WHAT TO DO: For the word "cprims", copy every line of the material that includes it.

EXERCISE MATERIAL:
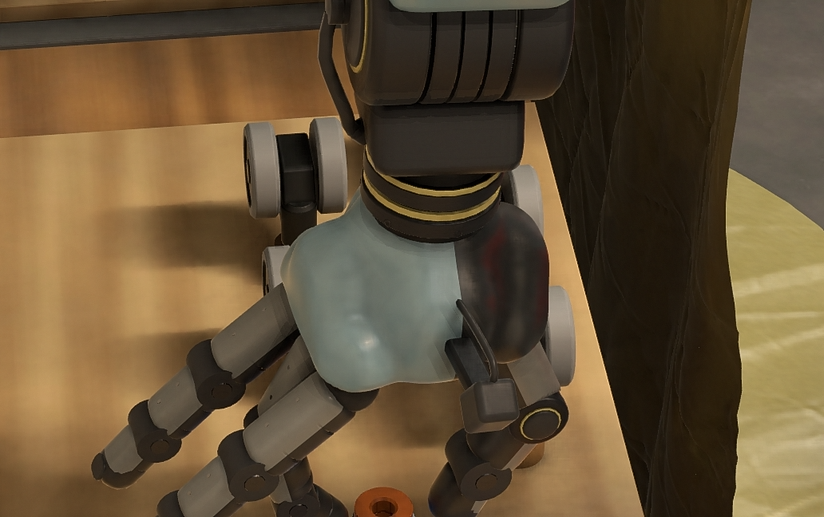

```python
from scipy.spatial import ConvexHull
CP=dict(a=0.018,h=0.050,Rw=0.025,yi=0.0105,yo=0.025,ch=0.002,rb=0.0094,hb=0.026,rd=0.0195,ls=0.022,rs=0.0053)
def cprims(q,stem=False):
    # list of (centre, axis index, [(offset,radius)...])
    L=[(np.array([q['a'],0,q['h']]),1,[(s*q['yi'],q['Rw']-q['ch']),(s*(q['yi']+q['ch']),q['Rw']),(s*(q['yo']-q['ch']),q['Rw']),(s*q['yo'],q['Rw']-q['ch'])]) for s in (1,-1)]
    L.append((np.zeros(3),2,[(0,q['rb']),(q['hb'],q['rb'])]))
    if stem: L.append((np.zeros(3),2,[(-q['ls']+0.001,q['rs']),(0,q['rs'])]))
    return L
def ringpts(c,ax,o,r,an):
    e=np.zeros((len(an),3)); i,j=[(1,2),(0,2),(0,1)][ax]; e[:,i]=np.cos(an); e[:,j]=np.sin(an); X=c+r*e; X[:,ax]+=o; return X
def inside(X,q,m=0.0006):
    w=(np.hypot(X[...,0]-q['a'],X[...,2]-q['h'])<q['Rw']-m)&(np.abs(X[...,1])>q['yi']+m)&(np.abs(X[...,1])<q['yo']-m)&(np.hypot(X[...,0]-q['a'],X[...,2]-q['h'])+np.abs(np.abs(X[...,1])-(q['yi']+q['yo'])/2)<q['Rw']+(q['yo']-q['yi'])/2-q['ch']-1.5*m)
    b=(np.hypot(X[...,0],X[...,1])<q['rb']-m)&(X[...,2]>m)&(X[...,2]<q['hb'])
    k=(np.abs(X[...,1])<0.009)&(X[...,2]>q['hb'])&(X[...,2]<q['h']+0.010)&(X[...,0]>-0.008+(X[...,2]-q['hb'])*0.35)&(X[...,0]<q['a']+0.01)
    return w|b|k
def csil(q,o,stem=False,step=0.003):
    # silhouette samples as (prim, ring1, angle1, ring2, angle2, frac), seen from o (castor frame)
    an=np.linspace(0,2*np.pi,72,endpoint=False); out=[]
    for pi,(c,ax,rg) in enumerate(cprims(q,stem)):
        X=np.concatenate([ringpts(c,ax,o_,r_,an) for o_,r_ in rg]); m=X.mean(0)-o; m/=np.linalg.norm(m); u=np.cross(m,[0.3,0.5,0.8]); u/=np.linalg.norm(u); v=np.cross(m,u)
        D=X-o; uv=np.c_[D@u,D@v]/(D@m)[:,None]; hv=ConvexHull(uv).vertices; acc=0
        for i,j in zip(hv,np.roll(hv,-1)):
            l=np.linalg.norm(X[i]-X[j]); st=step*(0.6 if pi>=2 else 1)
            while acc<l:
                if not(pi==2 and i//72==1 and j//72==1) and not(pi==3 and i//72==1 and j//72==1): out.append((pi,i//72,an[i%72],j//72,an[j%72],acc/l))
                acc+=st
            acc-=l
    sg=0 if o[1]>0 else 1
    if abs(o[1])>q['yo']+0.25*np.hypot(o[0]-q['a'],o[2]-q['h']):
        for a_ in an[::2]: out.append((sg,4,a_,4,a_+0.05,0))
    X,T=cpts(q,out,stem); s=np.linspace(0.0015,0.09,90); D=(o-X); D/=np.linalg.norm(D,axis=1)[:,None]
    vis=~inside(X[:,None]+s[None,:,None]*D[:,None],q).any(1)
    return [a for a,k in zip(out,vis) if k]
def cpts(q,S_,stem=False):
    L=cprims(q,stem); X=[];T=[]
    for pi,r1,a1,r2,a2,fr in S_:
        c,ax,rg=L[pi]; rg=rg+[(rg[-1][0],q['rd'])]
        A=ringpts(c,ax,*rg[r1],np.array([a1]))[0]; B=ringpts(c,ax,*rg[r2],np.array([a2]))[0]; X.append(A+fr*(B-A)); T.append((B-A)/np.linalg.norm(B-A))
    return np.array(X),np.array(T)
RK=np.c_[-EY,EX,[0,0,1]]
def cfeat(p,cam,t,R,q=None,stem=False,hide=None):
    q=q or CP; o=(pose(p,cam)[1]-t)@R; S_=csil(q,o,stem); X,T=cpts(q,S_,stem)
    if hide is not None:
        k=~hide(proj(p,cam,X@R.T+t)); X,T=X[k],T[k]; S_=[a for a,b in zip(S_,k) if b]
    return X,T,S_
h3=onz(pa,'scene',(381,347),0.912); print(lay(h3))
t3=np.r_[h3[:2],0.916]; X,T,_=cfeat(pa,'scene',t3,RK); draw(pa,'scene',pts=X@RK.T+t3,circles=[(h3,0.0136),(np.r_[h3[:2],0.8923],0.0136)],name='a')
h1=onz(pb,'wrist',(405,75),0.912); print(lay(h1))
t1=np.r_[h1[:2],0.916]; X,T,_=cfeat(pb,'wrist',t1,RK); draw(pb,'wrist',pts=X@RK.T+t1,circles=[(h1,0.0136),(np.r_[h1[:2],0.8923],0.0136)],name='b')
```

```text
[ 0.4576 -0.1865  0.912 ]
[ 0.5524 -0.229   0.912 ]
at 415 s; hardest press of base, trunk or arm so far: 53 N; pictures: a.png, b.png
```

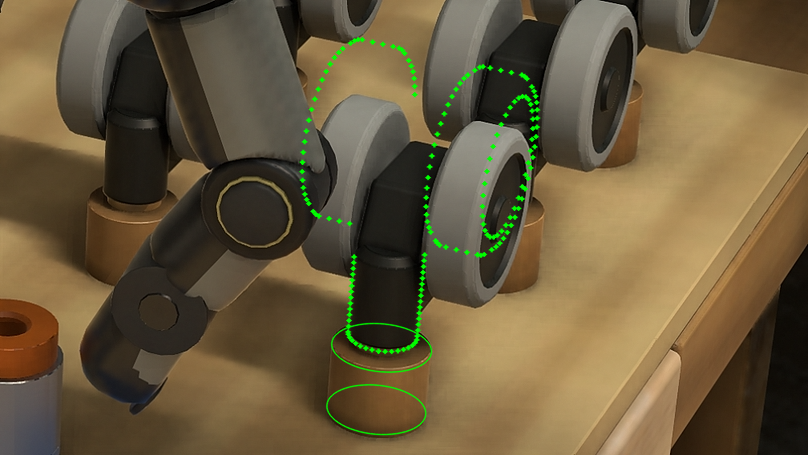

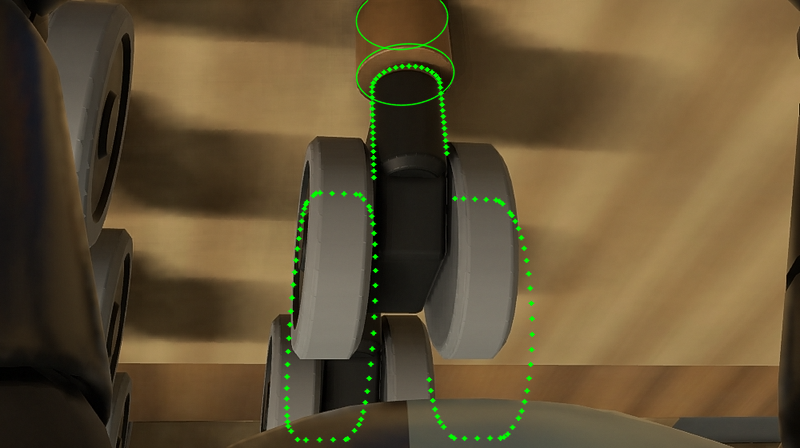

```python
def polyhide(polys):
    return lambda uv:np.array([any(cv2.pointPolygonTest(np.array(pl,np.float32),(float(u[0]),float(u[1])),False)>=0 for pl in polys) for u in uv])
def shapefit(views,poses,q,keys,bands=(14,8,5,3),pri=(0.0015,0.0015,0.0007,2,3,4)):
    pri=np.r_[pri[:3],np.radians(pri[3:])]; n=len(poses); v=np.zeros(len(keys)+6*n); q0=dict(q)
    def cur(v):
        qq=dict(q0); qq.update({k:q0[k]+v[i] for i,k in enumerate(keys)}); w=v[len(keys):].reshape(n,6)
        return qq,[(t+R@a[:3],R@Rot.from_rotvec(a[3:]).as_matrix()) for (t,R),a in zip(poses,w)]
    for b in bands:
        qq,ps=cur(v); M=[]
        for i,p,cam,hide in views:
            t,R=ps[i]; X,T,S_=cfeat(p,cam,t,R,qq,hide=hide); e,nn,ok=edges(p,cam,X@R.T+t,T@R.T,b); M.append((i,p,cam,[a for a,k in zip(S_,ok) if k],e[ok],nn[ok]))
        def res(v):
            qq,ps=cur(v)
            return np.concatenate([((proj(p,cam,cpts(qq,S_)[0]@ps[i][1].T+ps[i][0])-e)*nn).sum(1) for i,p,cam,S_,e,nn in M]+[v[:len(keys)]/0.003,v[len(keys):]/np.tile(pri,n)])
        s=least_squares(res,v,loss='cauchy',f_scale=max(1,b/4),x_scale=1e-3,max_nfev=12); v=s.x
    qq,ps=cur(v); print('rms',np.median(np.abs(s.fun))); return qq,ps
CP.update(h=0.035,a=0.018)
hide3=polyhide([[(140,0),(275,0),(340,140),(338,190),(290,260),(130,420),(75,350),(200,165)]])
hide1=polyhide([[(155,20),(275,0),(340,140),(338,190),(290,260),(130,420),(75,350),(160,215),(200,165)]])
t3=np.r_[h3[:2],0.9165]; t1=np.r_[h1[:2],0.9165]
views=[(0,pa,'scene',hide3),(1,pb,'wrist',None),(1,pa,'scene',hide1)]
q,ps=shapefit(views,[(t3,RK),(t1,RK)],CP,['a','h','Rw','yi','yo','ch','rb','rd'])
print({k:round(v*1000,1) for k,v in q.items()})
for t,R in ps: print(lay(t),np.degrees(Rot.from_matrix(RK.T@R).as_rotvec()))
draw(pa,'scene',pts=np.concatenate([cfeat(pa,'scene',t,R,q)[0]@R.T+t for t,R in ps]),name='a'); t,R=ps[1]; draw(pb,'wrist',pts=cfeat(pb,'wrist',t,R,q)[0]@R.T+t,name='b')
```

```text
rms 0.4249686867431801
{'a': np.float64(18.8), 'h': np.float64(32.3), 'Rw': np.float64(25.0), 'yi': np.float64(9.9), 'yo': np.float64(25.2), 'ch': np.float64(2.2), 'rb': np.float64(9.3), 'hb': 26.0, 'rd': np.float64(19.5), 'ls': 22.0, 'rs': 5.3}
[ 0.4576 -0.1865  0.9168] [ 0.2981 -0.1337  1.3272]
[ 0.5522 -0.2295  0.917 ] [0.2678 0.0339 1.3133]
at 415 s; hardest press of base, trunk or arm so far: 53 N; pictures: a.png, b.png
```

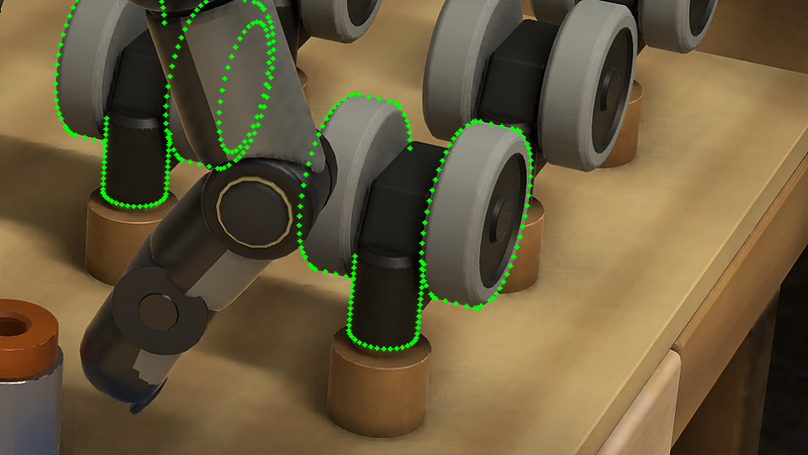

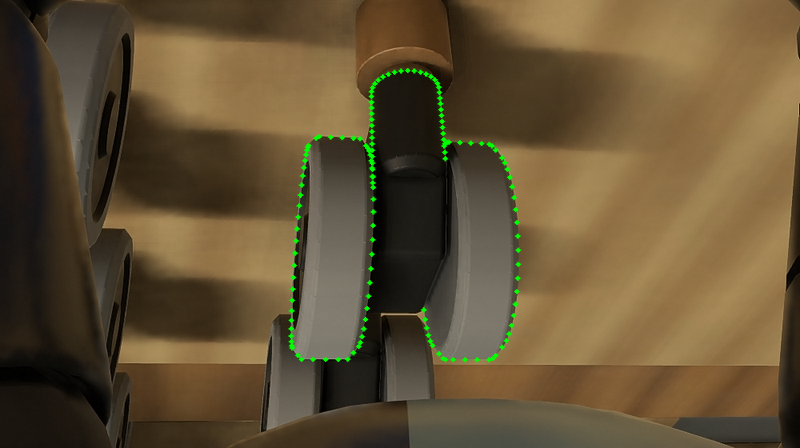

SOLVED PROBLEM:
def cprims(q,stem=False):
    for pi,(c,ax,rg) in enumerate(cprims(q,stem)):
    L=cprims(q,stem); X=[];T=[]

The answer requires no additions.